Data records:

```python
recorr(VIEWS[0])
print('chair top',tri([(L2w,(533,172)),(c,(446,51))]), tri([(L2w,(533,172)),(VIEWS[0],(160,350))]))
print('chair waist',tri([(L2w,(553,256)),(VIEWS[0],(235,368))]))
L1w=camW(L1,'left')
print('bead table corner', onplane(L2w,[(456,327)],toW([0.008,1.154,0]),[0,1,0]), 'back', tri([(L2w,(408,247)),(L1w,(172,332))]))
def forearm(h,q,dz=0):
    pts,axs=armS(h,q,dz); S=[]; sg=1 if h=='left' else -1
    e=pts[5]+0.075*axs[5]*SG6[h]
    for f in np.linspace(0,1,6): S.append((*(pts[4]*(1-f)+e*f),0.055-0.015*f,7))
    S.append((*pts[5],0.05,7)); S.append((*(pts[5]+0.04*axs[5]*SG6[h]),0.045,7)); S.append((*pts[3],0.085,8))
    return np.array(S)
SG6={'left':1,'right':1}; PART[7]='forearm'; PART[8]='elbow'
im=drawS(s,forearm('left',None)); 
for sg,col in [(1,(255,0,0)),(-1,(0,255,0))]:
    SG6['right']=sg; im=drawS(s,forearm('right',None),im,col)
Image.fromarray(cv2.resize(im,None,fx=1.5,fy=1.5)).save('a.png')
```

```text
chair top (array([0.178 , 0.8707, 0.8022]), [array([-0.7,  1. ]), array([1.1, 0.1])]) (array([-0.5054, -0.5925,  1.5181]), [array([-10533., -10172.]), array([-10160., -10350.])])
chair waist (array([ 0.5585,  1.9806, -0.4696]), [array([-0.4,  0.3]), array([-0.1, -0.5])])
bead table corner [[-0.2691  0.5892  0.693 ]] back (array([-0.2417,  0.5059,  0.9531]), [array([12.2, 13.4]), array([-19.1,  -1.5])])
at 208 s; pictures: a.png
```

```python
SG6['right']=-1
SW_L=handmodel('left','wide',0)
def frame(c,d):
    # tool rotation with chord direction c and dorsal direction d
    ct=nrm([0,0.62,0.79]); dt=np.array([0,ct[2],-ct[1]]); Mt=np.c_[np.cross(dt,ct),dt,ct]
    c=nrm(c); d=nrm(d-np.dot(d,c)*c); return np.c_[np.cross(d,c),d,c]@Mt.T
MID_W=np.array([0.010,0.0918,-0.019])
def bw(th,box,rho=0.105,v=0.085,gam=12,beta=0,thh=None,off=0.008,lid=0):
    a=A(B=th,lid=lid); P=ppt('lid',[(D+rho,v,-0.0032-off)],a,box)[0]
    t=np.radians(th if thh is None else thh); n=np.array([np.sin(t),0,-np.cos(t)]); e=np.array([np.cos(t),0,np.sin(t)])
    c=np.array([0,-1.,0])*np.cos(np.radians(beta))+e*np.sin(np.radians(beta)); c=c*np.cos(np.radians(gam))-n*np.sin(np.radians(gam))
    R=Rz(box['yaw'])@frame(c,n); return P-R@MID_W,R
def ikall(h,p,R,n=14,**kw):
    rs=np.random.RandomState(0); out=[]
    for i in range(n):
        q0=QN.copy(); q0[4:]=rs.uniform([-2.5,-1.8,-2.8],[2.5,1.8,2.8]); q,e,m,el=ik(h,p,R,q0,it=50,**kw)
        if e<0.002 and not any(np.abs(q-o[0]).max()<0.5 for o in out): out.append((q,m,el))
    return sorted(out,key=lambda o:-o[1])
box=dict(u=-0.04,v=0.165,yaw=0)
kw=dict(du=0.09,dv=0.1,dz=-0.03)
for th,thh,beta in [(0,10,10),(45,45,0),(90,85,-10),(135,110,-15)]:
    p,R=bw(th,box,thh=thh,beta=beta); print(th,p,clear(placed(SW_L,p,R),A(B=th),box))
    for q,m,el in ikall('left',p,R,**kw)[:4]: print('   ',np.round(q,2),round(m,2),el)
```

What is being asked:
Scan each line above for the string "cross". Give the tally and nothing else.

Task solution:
2